Some in the U.S. government seemed to try to pin much of the blame on a betrayal by CIA officer Jerry Lee, who was later prosecuted and pleaded guilty to spying on behalf of the Chinese government. But Lee’s alleged espionage could not account for all the sources blown.

In a series of articles published by the New York Times, Foreign Policy, and Yahoo! News, another explanation emerged: an astonishing laxity of source protection at the CIA itself. The reporting outlined several lapses in basic tradecraft (which included sending new recruits to meet at locations known to be under close foreign surveillance), but most catastrophic was the (not so) secret communications system the CIA used with these sources. Even if there had not been a mole, it seems hard to believe that the slapdash system could have long evaded the sophisticated counter-intelligence capabilities of the Chinese and Iranian governments.

Essentially, the CIA had set up a system to embed a messaging function hidden in the search box of hundreds of cheaply produced fake websites.
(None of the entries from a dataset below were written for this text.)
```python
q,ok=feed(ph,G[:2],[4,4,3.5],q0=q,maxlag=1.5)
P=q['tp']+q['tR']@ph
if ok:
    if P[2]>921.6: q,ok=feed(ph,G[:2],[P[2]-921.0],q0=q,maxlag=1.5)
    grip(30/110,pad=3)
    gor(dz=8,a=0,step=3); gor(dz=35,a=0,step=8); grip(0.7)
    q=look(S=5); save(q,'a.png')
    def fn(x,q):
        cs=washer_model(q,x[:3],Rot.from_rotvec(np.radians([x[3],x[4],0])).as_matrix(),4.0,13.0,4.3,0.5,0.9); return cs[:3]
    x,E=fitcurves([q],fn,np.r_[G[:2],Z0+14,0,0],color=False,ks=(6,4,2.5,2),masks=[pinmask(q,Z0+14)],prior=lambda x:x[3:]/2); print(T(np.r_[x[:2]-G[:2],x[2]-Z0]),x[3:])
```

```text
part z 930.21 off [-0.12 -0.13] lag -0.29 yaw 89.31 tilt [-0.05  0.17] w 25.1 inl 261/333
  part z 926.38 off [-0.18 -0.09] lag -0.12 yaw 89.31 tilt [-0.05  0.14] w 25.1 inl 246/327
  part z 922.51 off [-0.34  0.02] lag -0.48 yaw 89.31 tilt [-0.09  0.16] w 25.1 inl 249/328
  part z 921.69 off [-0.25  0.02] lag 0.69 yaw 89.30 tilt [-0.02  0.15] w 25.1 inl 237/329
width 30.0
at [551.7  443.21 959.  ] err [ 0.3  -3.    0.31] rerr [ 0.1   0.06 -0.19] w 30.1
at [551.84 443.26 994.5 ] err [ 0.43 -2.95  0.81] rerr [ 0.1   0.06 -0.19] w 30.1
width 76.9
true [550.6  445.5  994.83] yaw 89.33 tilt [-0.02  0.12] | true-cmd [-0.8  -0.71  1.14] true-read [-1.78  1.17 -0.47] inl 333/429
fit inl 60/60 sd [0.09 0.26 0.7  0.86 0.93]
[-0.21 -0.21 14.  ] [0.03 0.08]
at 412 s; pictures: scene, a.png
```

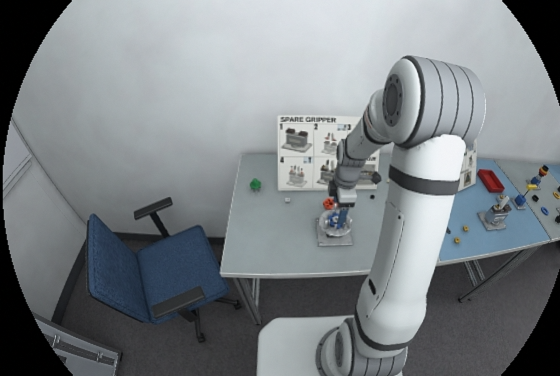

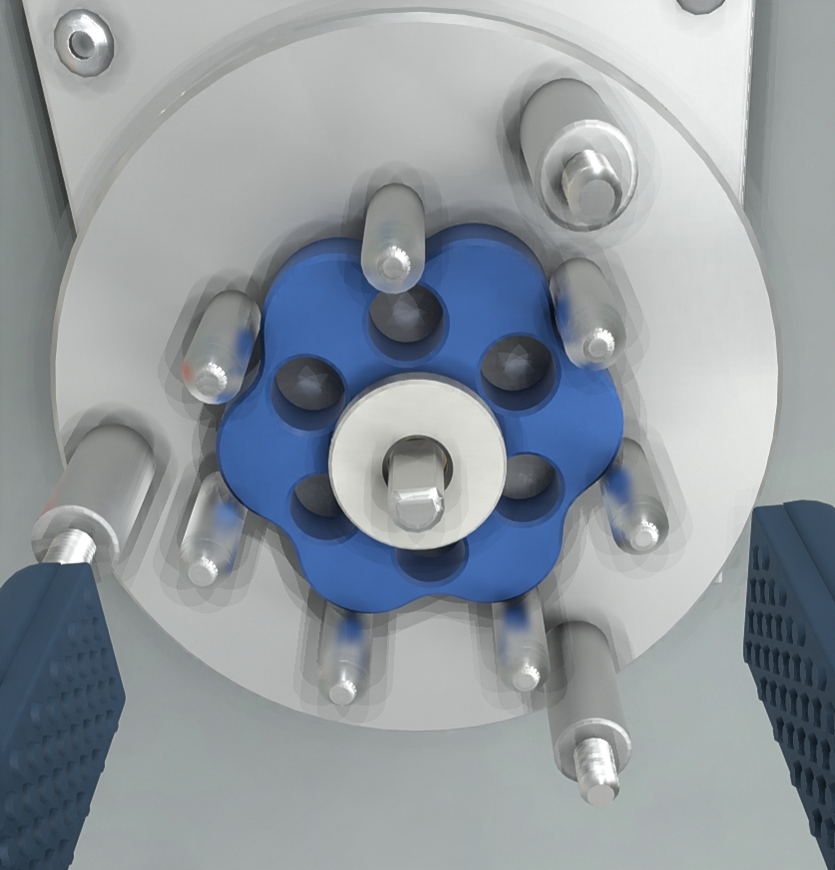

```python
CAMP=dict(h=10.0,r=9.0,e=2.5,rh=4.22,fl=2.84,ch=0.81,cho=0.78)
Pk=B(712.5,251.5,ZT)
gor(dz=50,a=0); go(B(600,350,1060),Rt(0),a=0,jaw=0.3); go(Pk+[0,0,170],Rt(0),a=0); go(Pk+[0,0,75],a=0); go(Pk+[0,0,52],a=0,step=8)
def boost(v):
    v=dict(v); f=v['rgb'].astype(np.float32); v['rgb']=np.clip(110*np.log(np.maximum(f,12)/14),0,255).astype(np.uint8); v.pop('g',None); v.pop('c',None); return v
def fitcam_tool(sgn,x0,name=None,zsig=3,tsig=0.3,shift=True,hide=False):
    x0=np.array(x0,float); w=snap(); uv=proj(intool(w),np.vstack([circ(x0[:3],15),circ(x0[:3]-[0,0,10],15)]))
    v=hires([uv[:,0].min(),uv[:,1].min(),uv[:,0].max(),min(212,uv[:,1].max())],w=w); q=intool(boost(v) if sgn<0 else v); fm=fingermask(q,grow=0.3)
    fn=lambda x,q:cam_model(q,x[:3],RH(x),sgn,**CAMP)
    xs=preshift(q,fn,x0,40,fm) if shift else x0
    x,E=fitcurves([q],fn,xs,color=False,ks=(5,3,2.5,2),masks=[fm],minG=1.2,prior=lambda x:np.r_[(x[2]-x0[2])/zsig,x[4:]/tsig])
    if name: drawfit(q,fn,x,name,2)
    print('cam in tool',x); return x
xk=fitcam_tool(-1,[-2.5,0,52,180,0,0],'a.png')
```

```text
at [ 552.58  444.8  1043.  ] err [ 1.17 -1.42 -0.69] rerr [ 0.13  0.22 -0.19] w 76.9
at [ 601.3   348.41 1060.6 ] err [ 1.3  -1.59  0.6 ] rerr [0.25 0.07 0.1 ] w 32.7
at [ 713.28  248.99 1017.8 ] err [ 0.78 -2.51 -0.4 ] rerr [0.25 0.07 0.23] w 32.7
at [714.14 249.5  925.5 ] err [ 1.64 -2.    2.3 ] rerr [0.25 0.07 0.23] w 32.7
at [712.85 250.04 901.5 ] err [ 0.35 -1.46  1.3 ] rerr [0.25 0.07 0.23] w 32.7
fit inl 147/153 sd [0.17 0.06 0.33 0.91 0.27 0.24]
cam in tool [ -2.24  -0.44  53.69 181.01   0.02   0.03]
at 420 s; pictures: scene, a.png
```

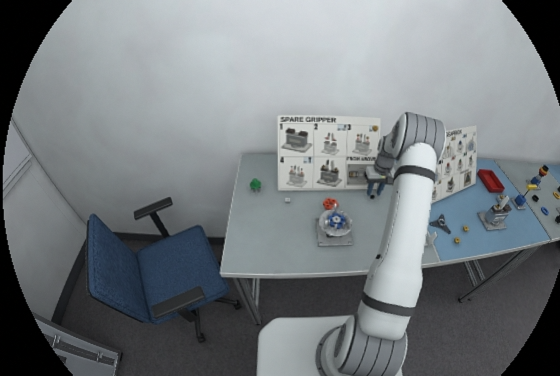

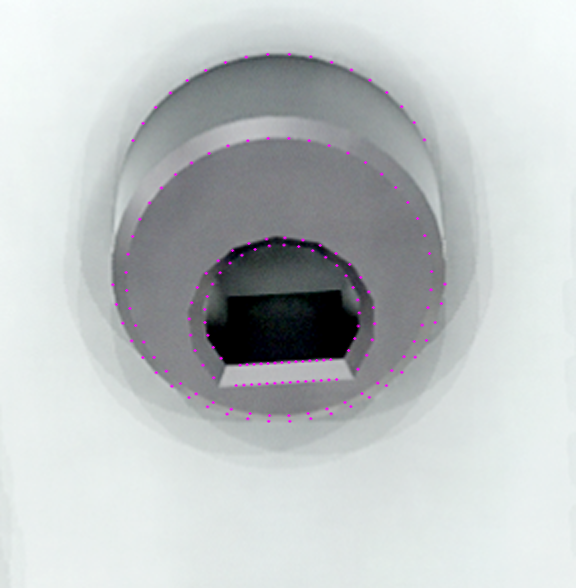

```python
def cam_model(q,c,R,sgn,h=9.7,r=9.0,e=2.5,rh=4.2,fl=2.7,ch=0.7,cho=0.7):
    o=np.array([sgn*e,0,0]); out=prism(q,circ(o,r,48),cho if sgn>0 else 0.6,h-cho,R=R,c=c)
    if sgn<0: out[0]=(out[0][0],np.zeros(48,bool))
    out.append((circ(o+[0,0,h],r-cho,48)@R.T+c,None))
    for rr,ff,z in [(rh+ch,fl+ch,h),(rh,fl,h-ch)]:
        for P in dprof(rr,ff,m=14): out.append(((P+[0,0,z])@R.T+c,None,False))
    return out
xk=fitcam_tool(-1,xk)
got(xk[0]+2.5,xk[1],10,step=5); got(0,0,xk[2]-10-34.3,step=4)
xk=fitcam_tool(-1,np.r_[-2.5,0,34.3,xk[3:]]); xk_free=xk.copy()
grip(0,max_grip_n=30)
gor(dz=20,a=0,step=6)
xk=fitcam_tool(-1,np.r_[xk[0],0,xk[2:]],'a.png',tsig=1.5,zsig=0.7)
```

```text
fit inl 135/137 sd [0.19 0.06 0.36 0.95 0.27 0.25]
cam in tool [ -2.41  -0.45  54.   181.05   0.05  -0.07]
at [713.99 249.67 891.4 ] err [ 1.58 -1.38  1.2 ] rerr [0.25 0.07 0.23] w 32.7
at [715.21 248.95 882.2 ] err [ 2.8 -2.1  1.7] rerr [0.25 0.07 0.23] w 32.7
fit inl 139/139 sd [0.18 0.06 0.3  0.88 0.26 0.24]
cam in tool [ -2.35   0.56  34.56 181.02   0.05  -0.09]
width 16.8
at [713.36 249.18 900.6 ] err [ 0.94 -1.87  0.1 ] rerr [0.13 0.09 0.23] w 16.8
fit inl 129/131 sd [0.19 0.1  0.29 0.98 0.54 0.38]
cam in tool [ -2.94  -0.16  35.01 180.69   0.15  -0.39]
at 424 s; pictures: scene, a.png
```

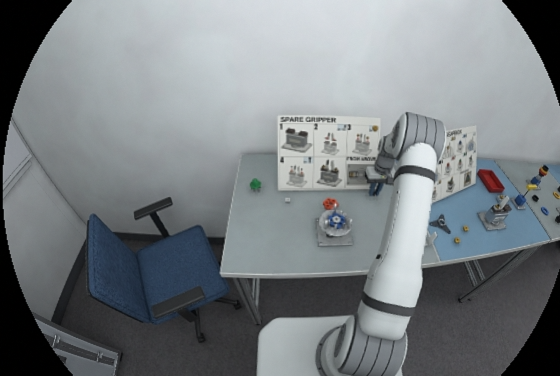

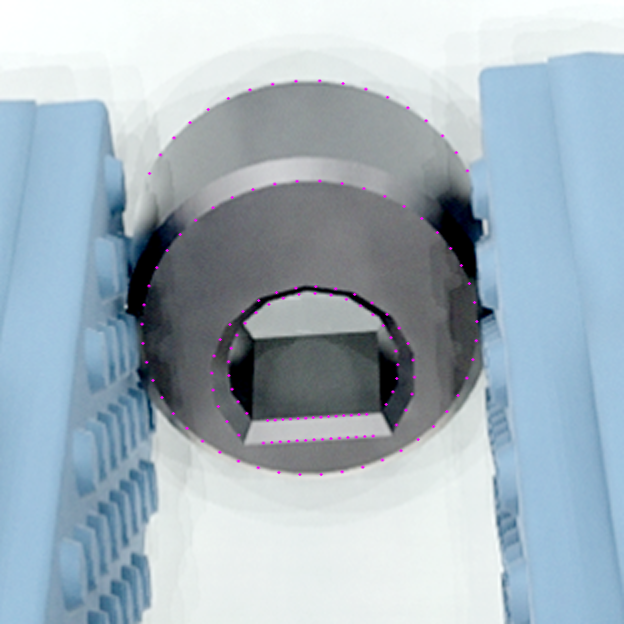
The word “hidden” should be used loosely here — the new Reuters reporting found more than three hundred of the sites and showed that a cursory look at their publicly available HTML source code revealed labels such as “message,” “compose,” and “password.” And because the agency purchased the domain names in bulk, the websites were assigned sequential IP addresses — making it almost trivially easy to identify the whole network once a few were discovered.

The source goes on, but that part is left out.